Foto: @observadordaimagem/Music Non Stop
Outra similaridade entre os dois shows históricos (sim, a apresentação do último sábado já entrou para a lista de inesquecíveis) foi o impacto visual. Tocando dentro de uma caixa retangular com uma formação enxuta (Godin, Dunckel e o baterista convidado Louis Delorme), o Air passou a mensagem de que estava dentro de sua música. De que viviam para ela, como bons miolos de uma cabeça inteligente. O visual do show era algo fora de série, e certamente ficou na cabeça de todo mundo que faz música ou eventos em São Paulo. A régua subiu. Nuances de op-art, retrofurismo e a boa e velha vibe espacial que faz parte da estética da dupla conclamaram o público a uma viagem coletiva.
No som, outra lição. Os timbres de cada instrumento pincelavam o nunca ouvido. O som do baixo, em peso, pressão e ternura, jamais (ouso dizer) foi ouvido em alguma outra apresentação brasileira, e — aqui cravo com certeza — ficou anos luz de qualquer outro show do C6 Fest 2025. O mesmo pode se dizer timbres dos sintetizadores. Tudo soou perfeito sem parecer plástico, pré-fabricado, com cara de playback. Pelo contrário, havia uma naturalidade cool na execução de todas as músicas do show, que se dividiu em duas partes. A primeira, com o Moon Safari tocado de ponta à ponta, e depois uma espécie de superbis, com uma pequena porção de hits cinemáticos.
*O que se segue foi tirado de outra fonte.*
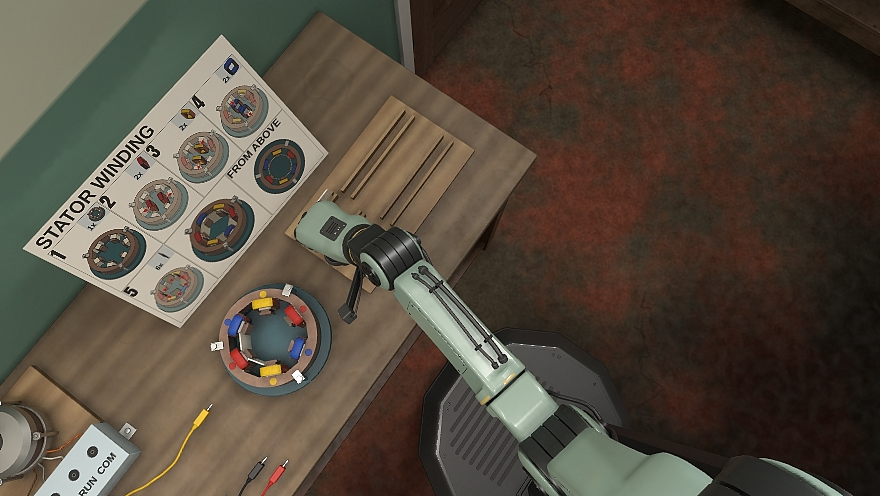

Para finalizar a conexão histórica entre as duas noites mágicas, há de se destacar a comunhão do delicioso comportamento blasé dos dois artistas. Se o Kraftwerk apostou em sua postura robótica e ainda assim transmitiu a imagem dos quatro alemães mais boa onda da música, com o Air, não foi diferente. No rosto e na performance dos três, aquela postura de “sei o que estou fazendo, e sei que faço bem”. Nós, os quentes e beijoqueiros brasileiros, adoramos.

Foto: Tati Silvestroni/Music Non Stop
O show do Air no C6 Fest 2025 foi um marco.